Suppose Marie is allowed uncomputable strategies, and Frank is only allowed computable strategies. Suppose further that the starting state involves two ordinals A and B, both larger than the Church-Kleene, and that the ordinals are expressed in some standard notation (so that you can’t write the same ordinal two different ways). There are a few cases.

**Case 1: A = B, Marie goes first.**

Marie decreases one of the two ordinals. Despite not being able to compute the order on the ordinals, Frank can just mimic her move. This will continue until Frank wins.

**Case 2: A = B, Frank goes first.**Frank decreases one of the two ordinals, and Marie mimics. Marie eventually wins.

**Case 3: A ≠ B, Marie goes first.**Marie can tell which of the ordinals is larger, and decreases that one to even out the two piles. Marie wins.

**Case 4: A ≠ B, Frank goes first.**Frank can’t tell which of the ordinals is larger and can’t try to even them out, as doing so might result in an invalid move (trying to increase the smaller pile to the height of the larger one). So Frank does some random move, after which Marie is able to even out the two piles. Marie wins.

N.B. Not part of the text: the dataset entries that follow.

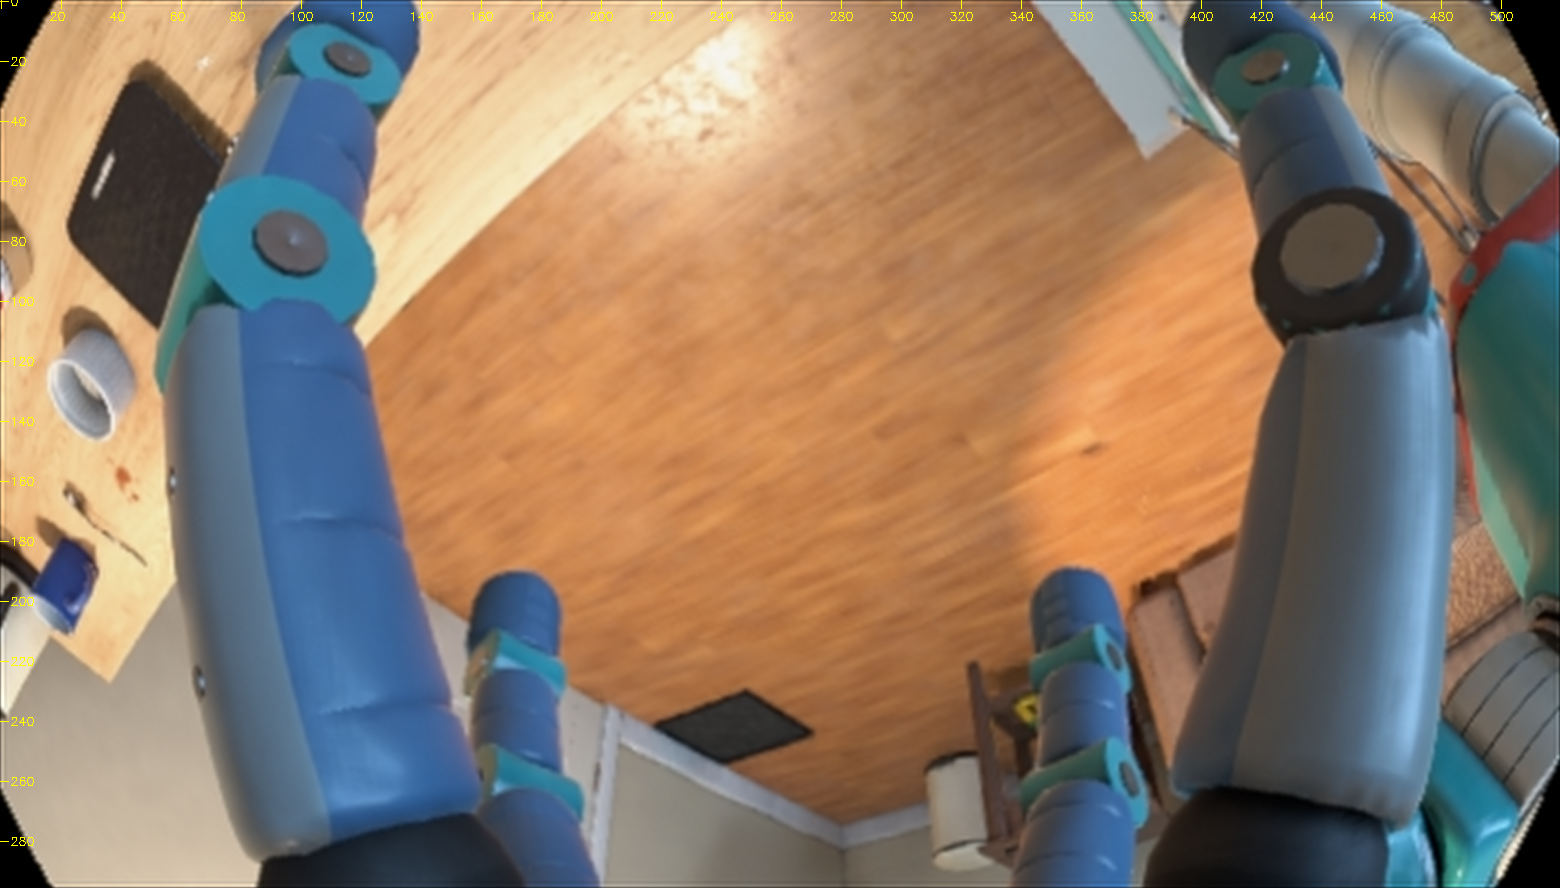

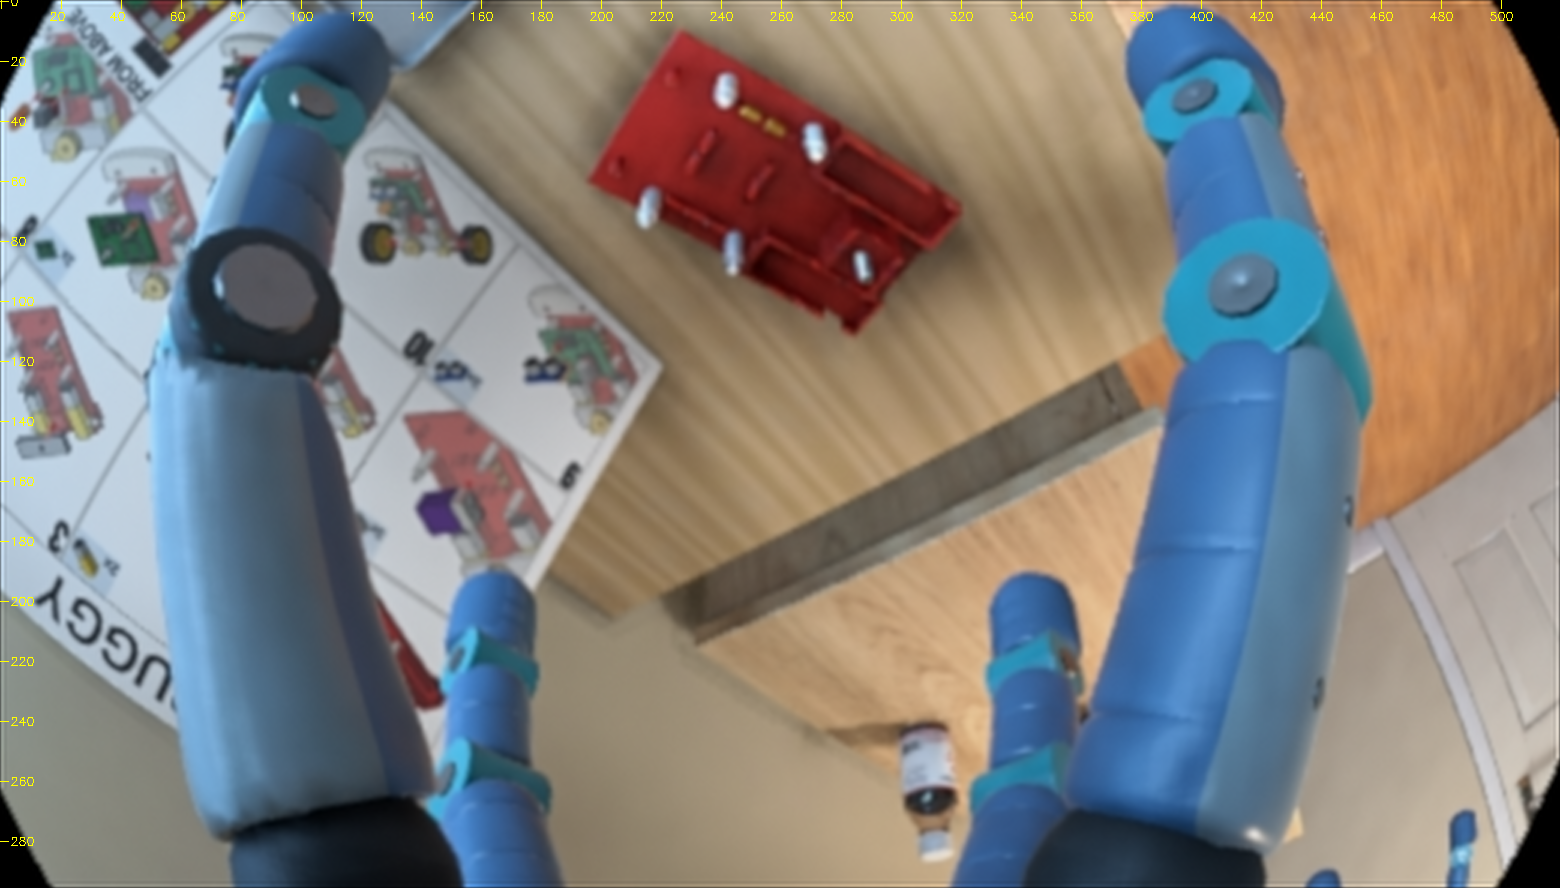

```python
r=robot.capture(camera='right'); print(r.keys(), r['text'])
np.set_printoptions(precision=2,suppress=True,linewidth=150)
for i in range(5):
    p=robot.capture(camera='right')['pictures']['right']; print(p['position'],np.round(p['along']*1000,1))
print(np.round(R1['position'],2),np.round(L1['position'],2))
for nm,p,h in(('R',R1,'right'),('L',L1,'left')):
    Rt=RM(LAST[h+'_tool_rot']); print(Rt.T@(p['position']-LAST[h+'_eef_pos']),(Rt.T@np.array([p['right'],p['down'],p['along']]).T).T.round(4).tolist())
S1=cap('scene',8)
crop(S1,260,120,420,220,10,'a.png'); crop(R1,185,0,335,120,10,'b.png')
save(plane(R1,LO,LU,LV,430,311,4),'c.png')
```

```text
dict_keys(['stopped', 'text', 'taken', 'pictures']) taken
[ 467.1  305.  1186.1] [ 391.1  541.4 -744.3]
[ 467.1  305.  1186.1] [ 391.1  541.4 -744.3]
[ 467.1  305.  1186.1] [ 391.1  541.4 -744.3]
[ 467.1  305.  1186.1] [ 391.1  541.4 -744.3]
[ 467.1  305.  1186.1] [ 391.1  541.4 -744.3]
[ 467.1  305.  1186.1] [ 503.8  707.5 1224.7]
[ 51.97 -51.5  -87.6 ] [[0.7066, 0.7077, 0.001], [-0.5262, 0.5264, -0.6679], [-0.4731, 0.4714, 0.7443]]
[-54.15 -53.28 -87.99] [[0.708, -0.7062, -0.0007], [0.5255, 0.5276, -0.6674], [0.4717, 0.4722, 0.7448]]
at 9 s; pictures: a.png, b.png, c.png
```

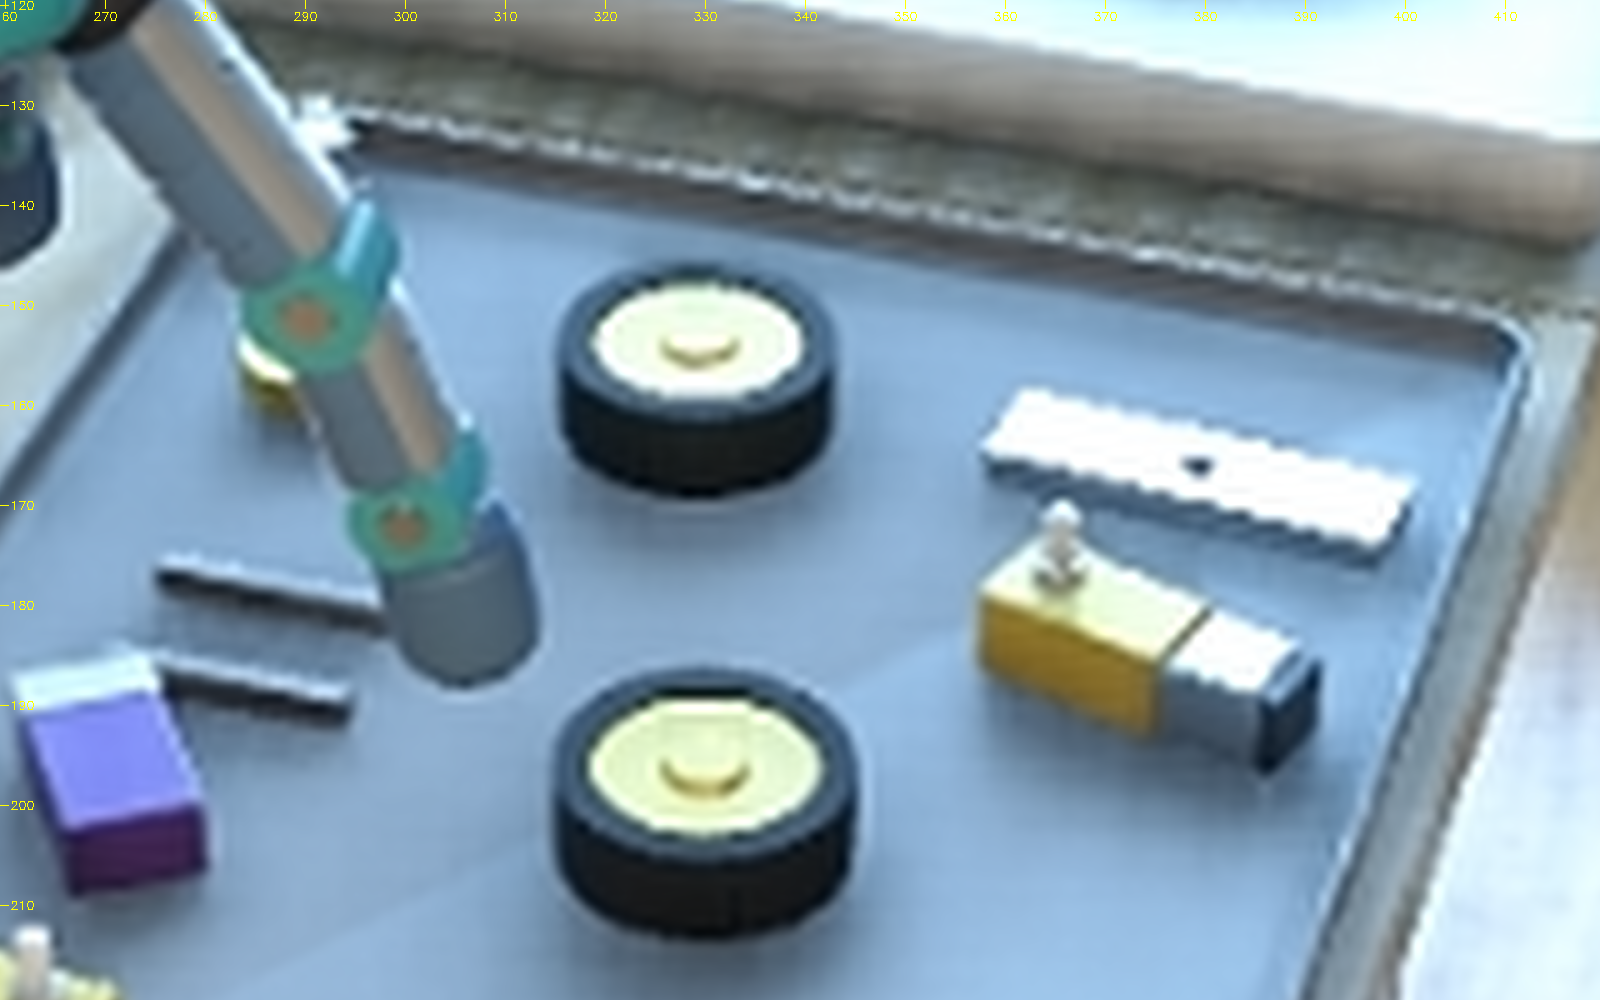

Finally, here’s a starting state for a game of Transfinite Nim:

ω_{1}, ℶ_{1}

ω_{1} is the first uncountable ordinal, and ℶ_{1} is the first ordinal with continuum cardinality. Frank goes first. Does he have a winning strategy?

It depends on whether ω_{1} = ℶ_{1}. If the two are equal, then Frank can’t win, because he’s starting with two even piles. And if ω_{1} < ℶ_{1}, then Marie can’t win, because Frank can decrease the ℶ_{1} pile to ω_{1}.

If we suppose that the players must be able to prove a move’s validity in ZFC before playing that move, then the first player couldn’t decrease the ℶ_{1} pile to ω_{1}. The first player still has to do something, and whatever he does will change the state to two ordinals that are comparable by ZFC.

What about larger starting ordinals whose size comparison is independent of ZFC, like ω_{15} and ℶ_{15}? If the new state after the first player’s move move also involves two ordinals whose size comparison is independent of ZFC, then the second player will also be unable to even them out. This continues until one of them eventually decreases a pile to an ordinal whose size is comparable by ZFC to the other pile. So the winner will depend on who knows more pairs of ordinals less than the starting values with values that ZFC can’t compare. In fact, each player wants to force the other player to make the values ZFC-comparable, so they’ll be able to even the piles out on their turn.